Comments

1
As the resident complainer, thanks for the link -- it hadn't gone up yet when I was doing my cursory pre-whining Googling.
2
I lived in Japan for 15 years, and lived through the 3/11 earthquake last year. I was in Tokyo at the time. "Sustainability" means nearly zero in case of a major earthquake.

(1) If you are a home owner, earthquake retro fit your home. An earthquake proofed home with no insulation is better than an insulated home that's in a inhabitable pile.
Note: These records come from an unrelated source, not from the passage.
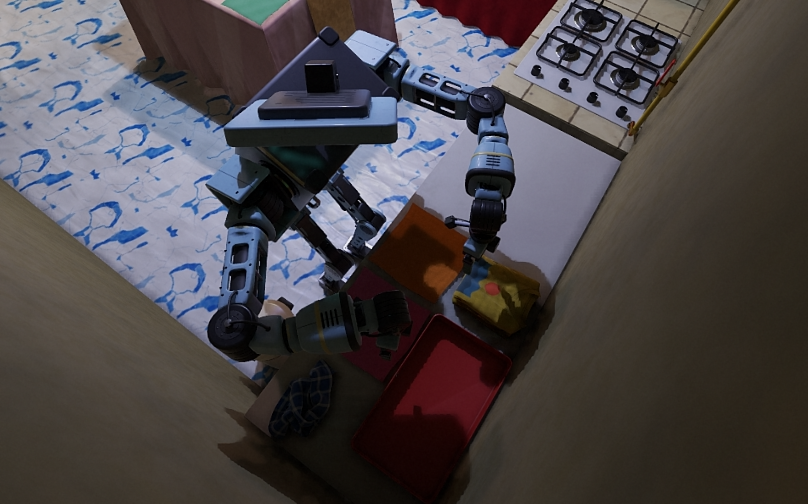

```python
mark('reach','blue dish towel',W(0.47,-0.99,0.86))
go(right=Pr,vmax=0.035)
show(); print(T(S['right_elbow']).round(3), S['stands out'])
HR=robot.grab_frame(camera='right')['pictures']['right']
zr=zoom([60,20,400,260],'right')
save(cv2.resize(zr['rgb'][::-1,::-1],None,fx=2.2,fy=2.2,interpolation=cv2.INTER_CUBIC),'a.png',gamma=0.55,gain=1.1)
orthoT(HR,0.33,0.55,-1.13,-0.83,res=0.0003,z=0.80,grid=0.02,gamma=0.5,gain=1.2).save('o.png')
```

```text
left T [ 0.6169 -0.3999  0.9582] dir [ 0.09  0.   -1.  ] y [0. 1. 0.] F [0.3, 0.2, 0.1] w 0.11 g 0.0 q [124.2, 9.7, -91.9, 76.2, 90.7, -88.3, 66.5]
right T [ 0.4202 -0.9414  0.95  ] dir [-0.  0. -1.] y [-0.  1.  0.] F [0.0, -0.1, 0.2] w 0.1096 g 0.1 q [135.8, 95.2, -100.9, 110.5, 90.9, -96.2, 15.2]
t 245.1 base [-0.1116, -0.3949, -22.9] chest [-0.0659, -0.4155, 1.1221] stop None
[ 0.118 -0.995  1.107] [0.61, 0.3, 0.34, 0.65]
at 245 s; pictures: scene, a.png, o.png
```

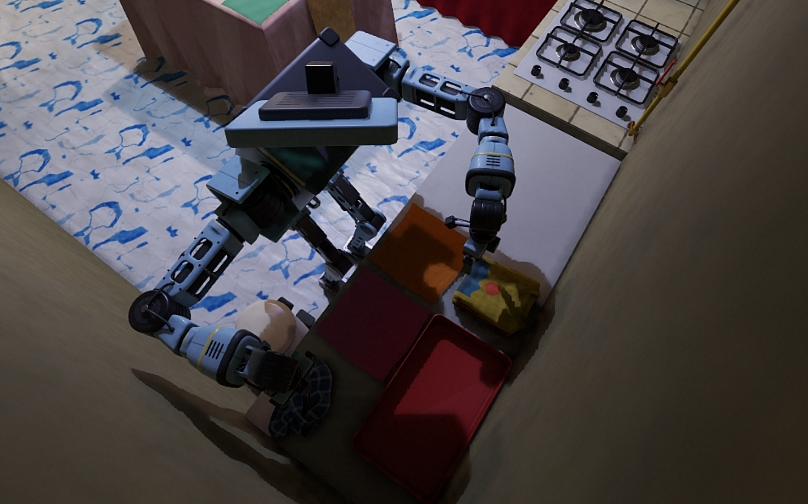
(2) Make a disaster kit. Your jump bag should have all your cash, credit cards, blank checks, digitized financial documents, and insurance contracts. 3 days water & food per person. Water sanitation kits. Menstrual pads. Pain killer (trust me, you will need ibuprofen). Anything specialized for the people in your household (baby formula, diapers, prescription). Wind-up radios. There are plenty of online resources for what to have and do beyond this.

(3) Mentally review what you would do in case SHTF. Having an idea of where you would go and how you would do it is immensely valuable under stressful situations. What would you do if the big one hit at work (I was, slept at the office overnight on cardboard boxes)? Have you worked through how to get back to your family? Your supplies? In my case, I actually have a second mini-emergency kit with a hardhat, sturdy shoes, and safety gloves for storing at the office.
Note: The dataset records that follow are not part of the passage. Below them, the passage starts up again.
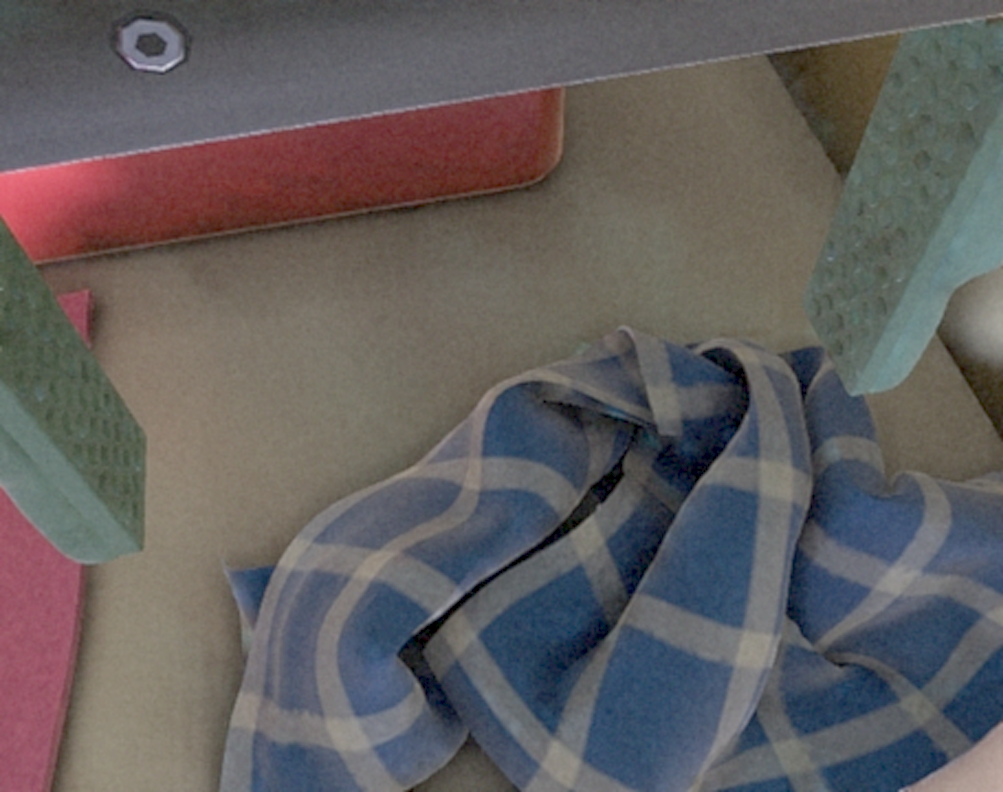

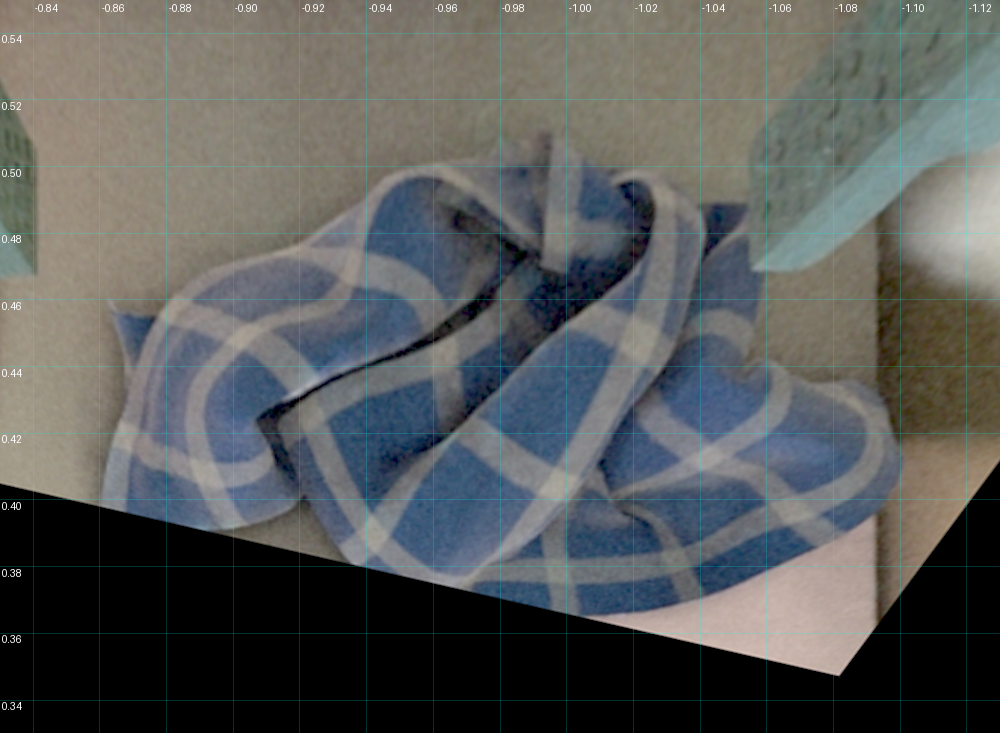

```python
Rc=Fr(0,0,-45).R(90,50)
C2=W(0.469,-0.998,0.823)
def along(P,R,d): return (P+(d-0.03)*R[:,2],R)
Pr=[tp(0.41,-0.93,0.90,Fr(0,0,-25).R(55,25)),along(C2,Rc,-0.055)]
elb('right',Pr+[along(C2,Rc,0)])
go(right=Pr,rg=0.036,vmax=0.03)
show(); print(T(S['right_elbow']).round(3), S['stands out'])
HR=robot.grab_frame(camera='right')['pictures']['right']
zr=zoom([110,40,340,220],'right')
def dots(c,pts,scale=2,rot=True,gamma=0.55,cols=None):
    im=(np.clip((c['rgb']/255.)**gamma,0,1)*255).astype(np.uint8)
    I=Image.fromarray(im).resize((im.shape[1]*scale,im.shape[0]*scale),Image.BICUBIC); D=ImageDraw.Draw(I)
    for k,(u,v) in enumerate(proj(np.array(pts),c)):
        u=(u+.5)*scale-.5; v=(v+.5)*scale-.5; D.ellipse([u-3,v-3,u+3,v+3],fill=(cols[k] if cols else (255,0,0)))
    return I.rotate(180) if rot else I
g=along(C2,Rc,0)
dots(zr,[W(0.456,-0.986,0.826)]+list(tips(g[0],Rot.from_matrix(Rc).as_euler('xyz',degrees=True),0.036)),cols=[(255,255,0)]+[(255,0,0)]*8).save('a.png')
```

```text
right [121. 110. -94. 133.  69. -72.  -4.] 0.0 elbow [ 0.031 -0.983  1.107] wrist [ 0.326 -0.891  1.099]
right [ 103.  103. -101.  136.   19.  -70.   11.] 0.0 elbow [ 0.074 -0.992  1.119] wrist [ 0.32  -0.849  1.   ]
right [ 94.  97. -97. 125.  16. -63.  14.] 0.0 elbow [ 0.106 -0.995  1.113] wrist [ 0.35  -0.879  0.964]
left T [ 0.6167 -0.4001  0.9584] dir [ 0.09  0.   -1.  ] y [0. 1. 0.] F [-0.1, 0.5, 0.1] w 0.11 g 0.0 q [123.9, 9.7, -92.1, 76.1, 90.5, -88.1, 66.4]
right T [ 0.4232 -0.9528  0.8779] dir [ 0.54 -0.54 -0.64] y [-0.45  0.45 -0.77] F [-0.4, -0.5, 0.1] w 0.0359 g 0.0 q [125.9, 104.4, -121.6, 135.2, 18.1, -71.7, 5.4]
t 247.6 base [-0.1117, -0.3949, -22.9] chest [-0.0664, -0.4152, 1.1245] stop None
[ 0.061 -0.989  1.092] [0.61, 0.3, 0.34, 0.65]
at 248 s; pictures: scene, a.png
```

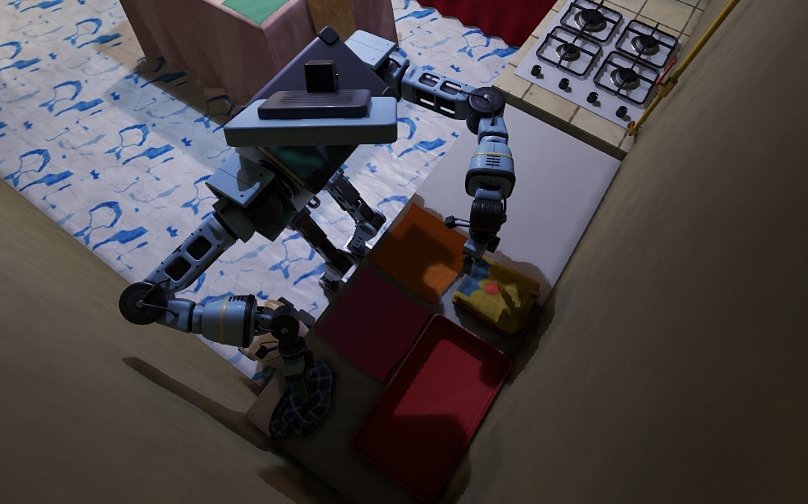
(4) Periodically update your stuff and plans. Things change over time, food & water expire, and improvements can always be made.
3
Jeremy's got it right! His thinking on this is what will get us to a real culture of preparedness everyday and not just when the earth shakes!
4
Good advice. And if you really want to get serious about preparedness, buy yourself a generator. They're pretty cheap, will fit in almost every home, and will make the difference between living like refugees and some semblance of normality. Think: easily boiling water for drinking, heating the house, hot showers, cooking, seeing when you go to the bathroom at night, etc. Of course you can do tall this with camping gear, but not as easily or as well. Store about 10 gallons of gasoline as well in a cool, dry place. Plan to run the generator only a few hours each day if fuel supplies are limited.
5
Let's write up a little shopping list: "Very well-insulated house, rain water catchment system, bicycle, vegetable garden, fruit & nut trees, greenhouse, alternative energy." Gotcha. Current amount in checking: $1.46. Oh oh ... daddy gonna die.